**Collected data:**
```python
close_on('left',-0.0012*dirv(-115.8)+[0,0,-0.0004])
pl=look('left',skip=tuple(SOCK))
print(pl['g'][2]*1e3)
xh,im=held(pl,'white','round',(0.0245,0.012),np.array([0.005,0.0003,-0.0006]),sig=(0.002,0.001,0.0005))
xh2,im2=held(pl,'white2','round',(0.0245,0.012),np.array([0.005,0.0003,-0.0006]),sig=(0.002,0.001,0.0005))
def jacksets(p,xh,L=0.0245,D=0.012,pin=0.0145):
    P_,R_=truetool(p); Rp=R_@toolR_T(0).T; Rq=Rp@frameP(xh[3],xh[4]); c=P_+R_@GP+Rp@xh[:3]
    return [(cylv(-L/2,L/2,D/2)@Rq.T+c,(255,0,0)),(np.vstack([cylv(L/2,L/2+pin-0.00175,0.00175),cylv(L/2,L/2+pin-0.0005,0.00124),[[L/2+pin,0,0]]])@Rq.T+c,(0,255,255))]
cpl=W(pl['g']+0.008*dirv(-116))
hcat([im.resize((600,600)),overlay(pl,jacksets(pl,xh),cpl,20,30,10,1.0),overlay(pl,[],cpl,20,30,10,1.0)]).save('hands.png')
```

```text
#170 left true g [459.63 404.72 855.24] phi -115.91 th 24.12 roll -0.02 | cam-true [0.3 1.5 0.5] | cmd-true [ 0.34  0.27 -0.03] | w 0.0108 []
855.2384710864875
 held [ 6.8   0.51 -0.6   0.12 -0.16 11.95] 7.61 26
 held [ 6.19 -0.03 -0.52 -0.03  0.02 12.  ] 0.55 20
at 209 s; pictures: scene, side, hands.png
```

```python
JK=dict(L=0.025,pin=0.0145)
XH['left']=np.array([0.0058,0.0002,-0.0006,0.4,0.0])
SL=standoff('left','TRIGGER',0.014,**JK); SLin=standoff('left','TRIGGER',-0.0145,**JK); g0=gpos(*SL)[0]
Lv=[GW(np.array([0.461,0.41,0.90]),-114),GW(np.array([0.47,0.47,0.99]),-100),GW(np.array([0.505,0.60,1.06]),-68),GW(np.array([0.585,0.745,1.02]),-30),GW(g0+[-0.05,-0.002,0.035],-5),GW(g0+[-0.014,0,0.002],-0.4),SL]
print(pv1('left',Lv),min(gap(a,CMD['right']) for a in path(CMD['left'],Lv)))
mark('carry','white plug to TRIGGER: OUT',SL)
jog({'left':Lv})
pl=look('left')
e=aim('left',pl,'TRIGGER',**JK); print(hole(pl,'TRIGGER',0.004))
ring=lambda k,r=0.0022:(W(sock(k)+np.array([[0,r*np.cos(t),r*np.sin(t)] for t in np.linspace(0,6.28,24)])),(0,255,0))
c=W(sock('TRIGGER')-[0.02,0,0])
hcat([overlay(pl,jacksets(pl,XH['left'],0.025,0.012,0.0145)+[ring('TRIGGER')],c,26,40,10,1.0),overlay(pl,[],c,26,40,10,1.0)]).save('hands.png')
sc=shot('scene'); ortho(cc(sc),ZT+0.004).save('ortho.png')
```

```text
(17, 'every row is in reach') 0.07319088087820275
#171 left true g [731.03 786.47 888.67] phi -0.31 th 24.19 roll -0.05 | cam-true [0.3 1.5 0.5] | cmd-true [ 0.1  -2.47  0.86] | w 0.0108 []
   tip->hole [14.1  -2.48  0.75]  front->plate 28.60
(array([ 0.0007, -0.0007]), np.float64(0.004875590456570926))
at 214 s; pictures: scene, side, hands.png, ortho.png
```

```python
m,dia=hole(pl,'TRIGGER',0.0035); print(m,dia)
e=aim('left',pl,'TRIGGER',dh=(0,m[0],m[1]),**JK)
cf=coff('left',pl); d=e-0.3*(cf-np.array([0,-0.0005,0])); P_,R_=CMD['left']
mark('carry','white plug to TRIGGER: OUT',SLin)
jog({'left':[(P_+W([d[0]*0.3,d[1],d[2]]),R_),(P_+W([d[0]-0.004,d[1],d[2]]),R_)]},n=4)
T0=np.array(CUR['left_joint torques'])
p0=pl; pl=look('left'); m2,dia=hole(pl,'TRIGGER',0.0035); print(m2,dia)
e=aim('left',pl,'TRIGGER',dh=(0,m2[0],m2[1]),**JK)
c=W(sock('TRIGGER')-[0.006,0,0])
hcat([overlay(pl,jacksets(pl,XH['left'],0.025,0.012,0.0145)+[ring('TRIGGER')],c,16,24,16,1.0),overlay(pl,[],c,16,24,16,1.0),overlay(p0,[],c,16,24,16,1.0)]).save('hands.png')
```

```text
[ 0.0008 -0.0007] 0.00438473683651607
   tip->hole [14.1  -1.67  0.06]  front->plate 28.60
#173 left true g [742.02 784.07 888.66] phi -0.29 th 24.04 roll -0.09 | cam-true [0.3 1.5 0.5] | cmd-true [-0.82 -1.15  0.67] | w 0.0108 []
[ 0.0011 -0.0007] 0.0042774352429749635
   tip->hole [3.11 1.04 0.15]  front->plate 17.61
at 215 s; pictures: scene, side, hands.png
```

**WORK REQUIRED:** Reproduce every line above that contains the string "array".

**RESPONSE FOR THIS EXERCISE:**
xh,im=held(pl,'white','round',(0.0245,0.012),np.array([0.005,0.0003,-0.0006]),sig=(0.002,0.001,0.0005))
xh2,im2=held(pl,'white2','round',(0.0245,0.012),np.array([0.005,0.0003,-0.0006]),sig=(0.002,0.001,0.0005))
XH['left']=np.array([0.0058,0.0002,-0.0006,0.4,0.0])
Lv=[GW(np.array([0.461,0.41,0.90]),-114),GW(np.array([0.47,0.47,0.99]),-100),GW(np.array([0.505,0.60,1.06]),-68),GW(np.array([0.585,0.745,1.02]),-30),GW(g0+[-0.05,-0.002,0.035],-5),GW(g0+[-0.014,0,0.002],-0.4),SL]
ring=lambda k,r=0.0022:(W(sock(k)+np.array([[0,r*np.cos(t),r*np.sin(t)] for t in np.linspace(0,6.28,24)])),(0,255,0))
(array([ 0.0007, -0.0007]), np.float64(0.004875590456570926))
cf=coff('left',pl); d=e-0.3*(cf-np.array([0,-0.0005,0])); P_,R_=CMD['left']
T0=np.array(CUR['left_joint torques'])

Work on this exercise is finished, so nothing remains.